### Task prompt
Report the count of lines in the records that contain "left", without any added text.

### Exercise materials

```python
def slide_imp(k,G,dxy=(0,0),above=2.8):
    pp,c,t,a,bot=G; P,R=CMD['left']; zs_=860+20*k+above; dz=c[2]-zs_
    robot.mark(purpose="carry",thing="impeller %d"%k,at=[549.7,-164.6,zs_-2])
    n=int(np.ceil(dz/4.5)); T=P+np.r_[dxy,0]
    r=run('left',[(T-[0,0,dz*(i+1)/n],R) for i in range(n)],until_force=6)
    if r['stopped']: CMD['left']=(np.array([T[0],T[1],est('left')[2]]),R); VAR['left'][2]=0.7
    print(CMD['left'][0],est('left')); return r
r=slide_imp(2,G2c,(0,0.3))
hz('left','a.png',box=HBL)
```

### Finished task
5